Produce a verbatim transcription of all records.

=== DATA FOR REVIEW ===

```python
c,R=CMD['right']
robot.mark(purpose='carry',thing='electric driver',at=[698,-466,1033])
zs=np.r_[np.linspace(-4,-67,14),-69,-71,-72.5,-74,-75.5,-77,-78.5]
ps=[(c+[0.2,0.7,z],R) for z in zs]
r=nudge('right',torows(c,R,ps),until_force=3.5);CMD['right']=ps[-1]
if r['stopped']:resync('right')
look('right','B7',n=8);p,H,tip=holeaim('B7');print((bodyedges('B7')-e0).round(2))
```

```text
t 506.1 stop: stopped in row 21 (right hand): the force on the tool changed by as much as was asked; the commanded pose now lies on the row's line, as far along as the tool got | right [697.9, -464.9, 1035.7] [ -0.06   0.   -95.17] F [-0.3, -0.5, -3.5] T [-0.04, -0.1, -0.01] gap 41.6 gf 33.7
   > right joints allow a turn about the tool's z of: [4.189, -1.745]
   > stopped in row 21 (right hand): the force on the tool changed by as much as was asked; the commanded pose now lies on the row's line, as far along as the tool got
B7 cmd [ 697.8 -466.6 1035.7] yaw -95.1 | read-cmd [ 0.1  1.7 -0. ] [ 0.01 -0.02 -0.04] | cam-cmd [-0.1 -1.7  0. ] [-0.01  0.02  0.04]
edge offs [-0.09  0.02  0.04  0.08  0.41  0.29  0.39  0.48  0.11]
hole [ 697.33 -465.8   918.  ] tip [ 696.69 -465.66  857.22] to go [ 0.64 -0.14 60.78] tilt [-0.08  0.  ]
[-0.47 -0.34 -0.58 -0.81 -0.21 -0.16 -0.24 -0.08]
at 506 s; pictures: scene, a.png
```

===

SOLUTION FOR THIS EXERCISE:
```python
c,R=CMD['right']
robot.mark(purpose='carry',thing='electric driver',at=[698,-466,1033])
zs=np.r_[np.linspace(-4,-67,14),-69,-71,-72.5,-74,-75.5,-77,-78.5]
ps=[(c+[0.2,0.7,z],R) for z in zs]
r=nudge('right',torows(c,R,ps),until_force=3.5);CMD['right']=ps[-1]
if r['stopped']:resync('right')
look('right','B7',n=8);p,H,tip=holeaim('B7');print((bodyedges('B7')-e0).round(2))
```

```text
t 506.1 stop: stopped in row 21 (right hand): the force on the tool changed by as much as was asked; the commanded pose now lies on the row's line, as far along as the tool got | right [697.9, -464.9, 1035.7] [ -0.06   0.   -95.17] F [-0.3, -0.5, -3.5] T [-0.04, -0.1, -0.01] gap 41.6 gf 33.7
   > right joints allow a turn about the tool's z of: [4.189, -1.745]
   > stopped in row 21 (right hand): the force on the tool changed by as much as was asked; the commanded pose now lies on the row's line, as far along as the tool got
B7 cmd [ 697.8 -466.6 1035.7] yaw -95.1 | read-cmd [ 0.1  1.7 -0. ] [ 0.01 -0.02 -0.04] | cam-cmd [-0.1 -1.7  0. ] [-0.01  0.02  0.04]
edge offs [-0.09  0.02  0.04  0.08  0.41  0.29  0.39  0.48  0.11]
hole [ 697.33 -465.8   918.  ] tip [ 696.69 -465.66  857.22] to go [ 0.64 -0.14 60.78] tilt [-0.08  0.  ]
[-0.47 -0.34 -0.58 -0.81 -0.21 -0.16 -0.24 -0.08]
at 506 s; pictures: scene, a.png
```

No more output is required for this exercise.